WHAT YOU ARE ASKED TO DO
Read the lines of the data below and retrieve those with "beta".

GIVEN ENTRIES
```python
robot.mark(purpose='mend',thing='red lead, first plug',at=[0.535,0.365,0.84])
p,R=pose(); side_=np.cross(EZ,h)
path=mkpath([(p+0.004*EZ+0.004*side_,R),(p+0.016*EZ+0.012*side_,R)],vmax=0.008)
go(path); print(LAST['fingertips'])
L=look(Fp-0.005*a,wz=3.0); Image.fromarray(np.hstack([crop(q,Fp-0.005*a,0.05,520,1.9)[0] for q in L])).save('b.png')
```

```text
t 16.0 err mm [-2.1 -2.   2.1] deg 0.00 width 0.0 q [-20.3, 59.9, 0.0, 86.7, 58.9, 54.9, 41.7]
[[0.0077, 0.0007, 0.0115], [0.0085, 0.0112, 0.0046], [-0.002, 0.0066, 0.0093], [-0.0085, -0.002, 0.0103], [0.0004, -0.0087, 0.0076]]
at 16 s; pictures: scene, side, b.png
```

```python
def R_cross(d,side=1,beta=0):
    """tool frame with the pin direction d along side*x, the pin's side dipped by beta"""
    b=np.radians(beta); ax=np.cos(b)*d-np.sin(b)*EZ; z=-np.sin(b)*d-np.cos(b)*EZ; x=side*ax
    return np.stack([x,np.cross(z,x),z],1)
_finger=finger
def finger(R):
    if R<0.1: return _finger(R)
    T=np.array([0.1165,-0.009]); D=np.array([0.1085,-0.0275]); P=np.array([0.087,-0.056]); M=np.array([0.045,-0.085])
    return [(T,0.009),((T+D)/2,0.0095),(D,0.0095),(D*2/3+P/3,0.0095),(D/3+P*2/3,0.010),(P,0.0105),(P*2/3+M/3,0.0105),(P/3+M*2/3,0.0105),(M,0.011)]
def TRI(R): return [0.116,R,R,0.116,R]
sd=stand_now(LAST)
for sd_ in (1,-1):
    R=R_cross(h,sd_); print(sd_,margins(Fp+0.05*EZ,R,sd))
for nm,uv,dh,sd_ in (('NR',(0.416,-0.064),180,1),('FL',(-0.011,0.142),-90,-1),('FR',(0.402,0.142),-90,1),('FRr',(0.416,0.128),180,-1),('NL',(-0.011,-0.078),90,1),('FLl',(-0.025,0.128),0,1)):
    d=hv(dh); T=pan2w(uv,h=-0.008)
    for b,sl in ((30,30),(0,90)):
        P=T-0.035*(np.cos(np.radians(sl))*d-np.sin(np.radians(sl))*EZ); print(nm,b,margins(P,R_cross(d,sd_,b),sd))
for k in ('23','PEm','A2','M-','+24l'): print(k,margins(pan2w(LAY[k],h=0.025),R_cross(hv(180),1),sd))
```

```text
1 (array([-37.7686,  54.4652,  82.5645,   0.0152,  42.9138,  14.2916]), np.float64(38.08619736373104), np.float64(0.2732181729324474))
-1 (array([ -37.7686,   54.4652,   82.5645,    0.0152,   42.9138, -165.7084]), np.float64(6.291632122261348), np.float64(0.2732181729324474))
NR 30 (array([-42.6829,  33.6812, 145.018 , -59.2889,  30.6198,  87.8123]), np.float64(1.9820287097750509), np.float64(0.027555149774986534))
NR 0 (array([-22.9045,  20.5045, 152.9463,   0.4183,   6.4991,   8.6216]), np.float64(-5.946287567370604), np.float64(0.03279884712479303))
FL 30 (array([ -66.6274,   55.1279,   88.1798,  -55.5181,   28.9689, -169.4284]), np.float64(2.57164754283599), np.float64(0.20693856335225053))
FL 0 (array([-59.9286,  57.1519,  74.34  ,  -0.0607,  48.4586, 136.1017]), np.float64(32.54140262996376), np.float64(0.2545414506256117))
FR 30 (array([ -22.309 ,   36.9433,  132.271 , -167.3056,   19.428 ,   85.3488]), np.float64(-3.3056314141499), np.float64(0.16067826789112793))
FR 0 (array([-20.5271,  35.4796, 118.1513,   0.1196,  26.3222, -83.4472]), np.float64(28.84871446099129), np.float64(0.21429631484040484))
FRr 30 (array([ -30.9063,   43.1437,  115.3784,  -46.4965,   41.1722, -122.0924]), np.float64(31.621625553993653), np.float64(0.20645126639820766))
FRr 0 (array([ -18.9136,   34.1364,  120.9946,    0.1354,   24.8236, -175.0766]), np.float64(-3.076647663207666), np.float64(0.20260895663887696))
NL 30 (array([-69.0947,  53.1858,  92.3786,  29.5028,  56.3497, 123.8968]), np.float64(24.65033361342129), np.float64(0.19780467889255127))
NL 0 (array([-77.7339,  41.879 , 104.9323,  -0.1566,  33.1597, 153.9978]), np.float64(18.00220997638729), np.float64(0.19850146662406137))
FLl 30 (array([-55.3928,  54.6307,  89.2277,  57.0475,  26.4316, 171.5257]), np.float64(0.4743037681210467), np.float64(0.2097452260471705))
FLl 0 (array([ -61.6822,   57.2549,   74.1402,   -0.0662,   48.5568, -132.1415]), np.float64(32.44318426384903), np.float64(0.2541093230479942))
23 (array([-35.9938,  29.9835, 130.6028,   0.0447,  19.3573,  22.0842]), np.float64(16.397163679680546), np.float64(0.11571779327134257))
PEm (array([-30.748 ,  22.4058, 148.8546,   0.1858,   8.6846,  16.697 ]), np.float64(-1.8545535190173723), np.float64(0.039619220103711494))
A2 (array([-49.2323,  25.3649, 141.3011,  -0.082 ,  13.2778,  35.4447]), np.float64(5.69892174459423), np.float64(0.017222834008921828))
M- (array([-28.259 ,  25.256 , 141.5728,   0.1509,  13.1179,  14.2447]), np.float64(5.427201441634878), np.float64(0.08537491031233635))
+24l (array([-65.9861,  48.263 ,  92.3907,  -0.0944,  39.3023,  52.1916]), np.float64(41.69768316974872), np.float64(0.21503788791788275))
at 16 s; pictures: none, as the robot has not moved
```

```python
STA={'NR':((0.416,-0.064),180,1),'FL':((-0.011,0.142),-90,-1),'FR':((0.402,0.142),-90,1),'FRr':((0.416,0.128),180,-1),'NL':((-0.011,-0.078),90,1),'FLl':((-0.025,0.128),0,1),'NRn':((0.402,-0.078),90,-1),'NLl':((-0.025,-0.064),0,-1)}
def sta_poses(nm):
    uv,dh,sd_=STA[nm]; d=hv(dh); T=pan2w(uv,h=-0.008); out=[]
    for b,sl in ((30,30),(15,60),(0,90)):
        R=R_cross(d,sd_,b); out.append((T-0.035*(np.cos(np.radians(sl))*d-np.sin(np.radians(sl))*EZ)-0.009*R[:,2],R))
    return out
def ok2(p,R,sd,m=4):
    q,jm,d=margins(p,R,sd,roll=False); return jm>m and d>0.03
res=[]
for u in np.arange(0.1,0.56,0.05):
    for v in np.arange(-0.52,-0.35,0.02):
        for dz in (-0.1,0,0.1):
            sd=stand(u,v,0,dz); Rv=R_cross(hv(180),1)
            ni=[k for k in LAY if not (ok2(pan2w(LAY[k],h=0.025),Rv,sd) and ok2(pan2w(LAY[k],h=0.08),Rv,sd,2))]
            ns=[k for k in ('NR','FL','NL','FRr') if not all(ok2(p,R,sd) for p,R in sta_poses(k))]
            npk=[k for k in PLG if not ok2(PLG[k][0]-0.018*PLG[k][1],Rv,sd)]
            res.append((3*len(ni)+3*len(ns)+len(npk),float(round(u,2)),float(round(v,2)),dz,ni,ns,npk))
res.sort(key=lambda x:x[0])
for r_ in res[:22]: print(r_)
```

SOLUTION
def R_cross(d,side=1,beta=0):
    """tool frame with the pin direction d along side*x, the pin's side dipped by beta"""
    b=np.radians(beta); ax=np.cos(b)*d-np.sin(b)*EZ; z=-np.sin(b)*d-np.cos(b)*EZ; x=side*ax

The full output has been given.